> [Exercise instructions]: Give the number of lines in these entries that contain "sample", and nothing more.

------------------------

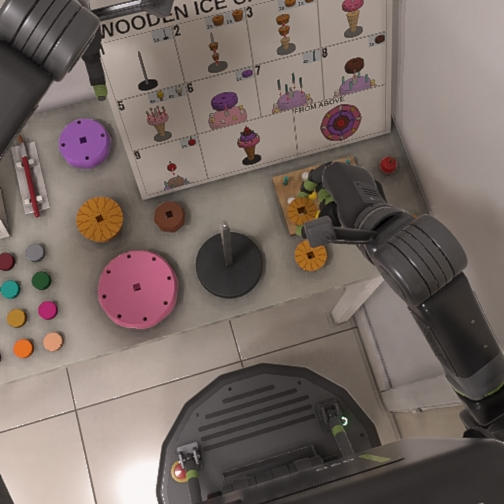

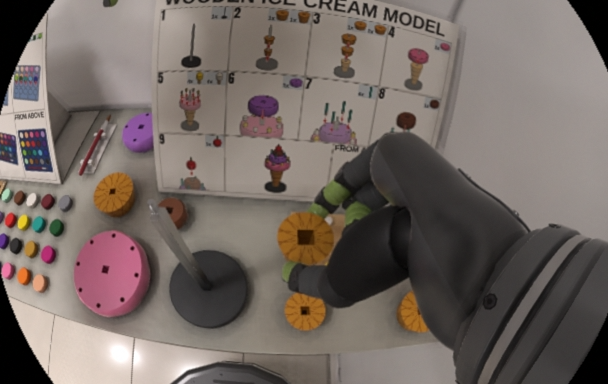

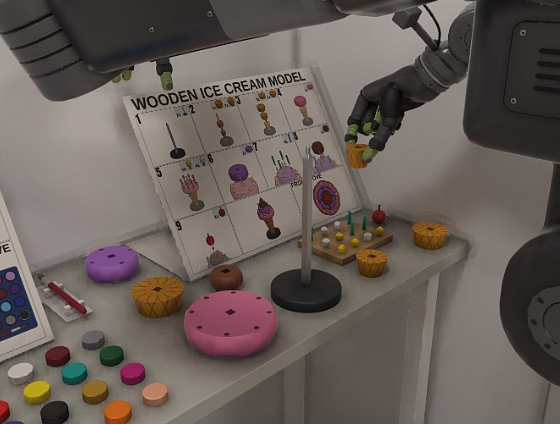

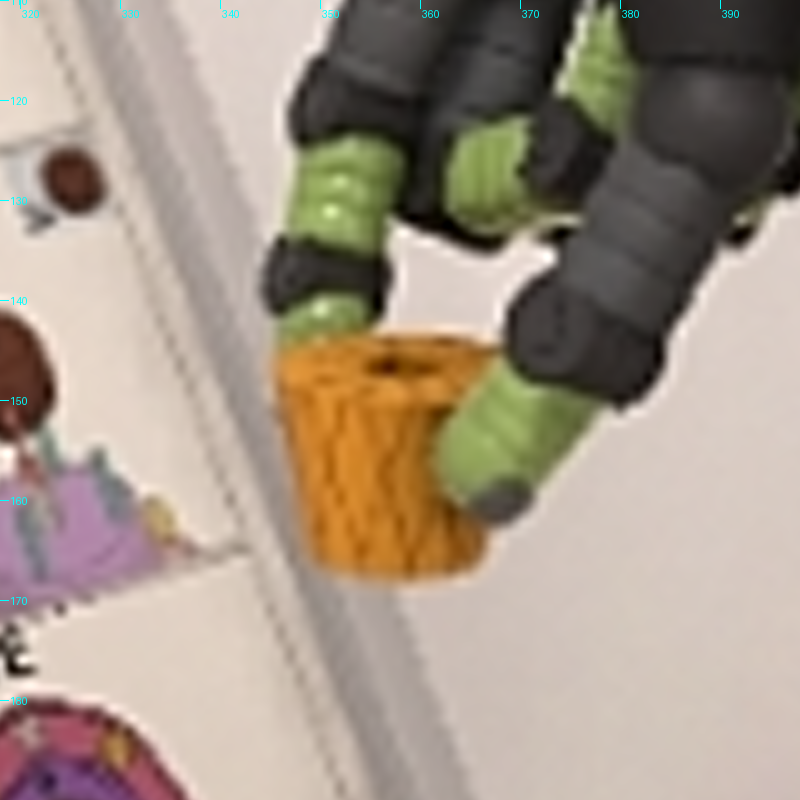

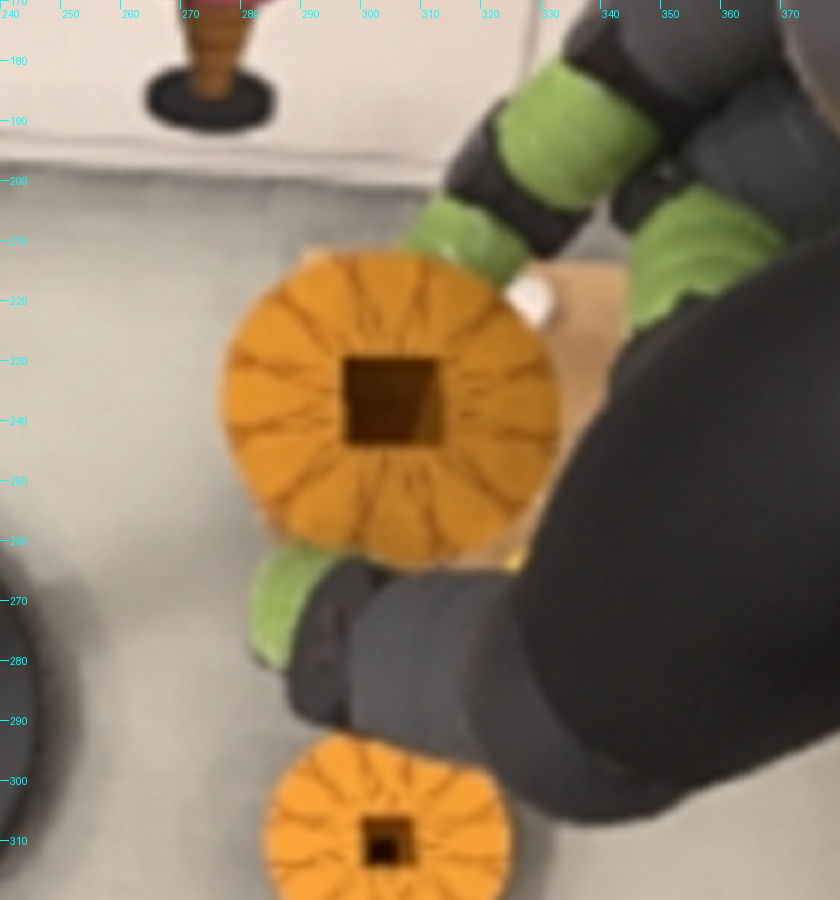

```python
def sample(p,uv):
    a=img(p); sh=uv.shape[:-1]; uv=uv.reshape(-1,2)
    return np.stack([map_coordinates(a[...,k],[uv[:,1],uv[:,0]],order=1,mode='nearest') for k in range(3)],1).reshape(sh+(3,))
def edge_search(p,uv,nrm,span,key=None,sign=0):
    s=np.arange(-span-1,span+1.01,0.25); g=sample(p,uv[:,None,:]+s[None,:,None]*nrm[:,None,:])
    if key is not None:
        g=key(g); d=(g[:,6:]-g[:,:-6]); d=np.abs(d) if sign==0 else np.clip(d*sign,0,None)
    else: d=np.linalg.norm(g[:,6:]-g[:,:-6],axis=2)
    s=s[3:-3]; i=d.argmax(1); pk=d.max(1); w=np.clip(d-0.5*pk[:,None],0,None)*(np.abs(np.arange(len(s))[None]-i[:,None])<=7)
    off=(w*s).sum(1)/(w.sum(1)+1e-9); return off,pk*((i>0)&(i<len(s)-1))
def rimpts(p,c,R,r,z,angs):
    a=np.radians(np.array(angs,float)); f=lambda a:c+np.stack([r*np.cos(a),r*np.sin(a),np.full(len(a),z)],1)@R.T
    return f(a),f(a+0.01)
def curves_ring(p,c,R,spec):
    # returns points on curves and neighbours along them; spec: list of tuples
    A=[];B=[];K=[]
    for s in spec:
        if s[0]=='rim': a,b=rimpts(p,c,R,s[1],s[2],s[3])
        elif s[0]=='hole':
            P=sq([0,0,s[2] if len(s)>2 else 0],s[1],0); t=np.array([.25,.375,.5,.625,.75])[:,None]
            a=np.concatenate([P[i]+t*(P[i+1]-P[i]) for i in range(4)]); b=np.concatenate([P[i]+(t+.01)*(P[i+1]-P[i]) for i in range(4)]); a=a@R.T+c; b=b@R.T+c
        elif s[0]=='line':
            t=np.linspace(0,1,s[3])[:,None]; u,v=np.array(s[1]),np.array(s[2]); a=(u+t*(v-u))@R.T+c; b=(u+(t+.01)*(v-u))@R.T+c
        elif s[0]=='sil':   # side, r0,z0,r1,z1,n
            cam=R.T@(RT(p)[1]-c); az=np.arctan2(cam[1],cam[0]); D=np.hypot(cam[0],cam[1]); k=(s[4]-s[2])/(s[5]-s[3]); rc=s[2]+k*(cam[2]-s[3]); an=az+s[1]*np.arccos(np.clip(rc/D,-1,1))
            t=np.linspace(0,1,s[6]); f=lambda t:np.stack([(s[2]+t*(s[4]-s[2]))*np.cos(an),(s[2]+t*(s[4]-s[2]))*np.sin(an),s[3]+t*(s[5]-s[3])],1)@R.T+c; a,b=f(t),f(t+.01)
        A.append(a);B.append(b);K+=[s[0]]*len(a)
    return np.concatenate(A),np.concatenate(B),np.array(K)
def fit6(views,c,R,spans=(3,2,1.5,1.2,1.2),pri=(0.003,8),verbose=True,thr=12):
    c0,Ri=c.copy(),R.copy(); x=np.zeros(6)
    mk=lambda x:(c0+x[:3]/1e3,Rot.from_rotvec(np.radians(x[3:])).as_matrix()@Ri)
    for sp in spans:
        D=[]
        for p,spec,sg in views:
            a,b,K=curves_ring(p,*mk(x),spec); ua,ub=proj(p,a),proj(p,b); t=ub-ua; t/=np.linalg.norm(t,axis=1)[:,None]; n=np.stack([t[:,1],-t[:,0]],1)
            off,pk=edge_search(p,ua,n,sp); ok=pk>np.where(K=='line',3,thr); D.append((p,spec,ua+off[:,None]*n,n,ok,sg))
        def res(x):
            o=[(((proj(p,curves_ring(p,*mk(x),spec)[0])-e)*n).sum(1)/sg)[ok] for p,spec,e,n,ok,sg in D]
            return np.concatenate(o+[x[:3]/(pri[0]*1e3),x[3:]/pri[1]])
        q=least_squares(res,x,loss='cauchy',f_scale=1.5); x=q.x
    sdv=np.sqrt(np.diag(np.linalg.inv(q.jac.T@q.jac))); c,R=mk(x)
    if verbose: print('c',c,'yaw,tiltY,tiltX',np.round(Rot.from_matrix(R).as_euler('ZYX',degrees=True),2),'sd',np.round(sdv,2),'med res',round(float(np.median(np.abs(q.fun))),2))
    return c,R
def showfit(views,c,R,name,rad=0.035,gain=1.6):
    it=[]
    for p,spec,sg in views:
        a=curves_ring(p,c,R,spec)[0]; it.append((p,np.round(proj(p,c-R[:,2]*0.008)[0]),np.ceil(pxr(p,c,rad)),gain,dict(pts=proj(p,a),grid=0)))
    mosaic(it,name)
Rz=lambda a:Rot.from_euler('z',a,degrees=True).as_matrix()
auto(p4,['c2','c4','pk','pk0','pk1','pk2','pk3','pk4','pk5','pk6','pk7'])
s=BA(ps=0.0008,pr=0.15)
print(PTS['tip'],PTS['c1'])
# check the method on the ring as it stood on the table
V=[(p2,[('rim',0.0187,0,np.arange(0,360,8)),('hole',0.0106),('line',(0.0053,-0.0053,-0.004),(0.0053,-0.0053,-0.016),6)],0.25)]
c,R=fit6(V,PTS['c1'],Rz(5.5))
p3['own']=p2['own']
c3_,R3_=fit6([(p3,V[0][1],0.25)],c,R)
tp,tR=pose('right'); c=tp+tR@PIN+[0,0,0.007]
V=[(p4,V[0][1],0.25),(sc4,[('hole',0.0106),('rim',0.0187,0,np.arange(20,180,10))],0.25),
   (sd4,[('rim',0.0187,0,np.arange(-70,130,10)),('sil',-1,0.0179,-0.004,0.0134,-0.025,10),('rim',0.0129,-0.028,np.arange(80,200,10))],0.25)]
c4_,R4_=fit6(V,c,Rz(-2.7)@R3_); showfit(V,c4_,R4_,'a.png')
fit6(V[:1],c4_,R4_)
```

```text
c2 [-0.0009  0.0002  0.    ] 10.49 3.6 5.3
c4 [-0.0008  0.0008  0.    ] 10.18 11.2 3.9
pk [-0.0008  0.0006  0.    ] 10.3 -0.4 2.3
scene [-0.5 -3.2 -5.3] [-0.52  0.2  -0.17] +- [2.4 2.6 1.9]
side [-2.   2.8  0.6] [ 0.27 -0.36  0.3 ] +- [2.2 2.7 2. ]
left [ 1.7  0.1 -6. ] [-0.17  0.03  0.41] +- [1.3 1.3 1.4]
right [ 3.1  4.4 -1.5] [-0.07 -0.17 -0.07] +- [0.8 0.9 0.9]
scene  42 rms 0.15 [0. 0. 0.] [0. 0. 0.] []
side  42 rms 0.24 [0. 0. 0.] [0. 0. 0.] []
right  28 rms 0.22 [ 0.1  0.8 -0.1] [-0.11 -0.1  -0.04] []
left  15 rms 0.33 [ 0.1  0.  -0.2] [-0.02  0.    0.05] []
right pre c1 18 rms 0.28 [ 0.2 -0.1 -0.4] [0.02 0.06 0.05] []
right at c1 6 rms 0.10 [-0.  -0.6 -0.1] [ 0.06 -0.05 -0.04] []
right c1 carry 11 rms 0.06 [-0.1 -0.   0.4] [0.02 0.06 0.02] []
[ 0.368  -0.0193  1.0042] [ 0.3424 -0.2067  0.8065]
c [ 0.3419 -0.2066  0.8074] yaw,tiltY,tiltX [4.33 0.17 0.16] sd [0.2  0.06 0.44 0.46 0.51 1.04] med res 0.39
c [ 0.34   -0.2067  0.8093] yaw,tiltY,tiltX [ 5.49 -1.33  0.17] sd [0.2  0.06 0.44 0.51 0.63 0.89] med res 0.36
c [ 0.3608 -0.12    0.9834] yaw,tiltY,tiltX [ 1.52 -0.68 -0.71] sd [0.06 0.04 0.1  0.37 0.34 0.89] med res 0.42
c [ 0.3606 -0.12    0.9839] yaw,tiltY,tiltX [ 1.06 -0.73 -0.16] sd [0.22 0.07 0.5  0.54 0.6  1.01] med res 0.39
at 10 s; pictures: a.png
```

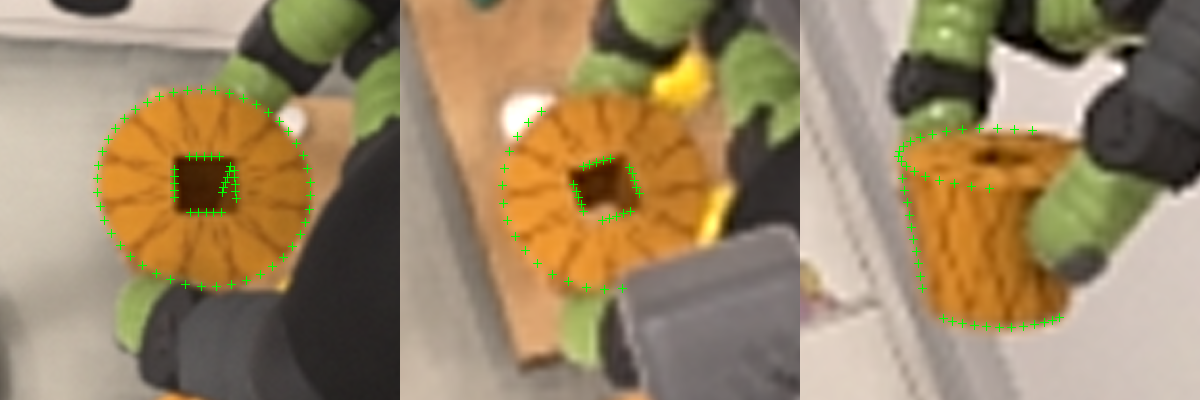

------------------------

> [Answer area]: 2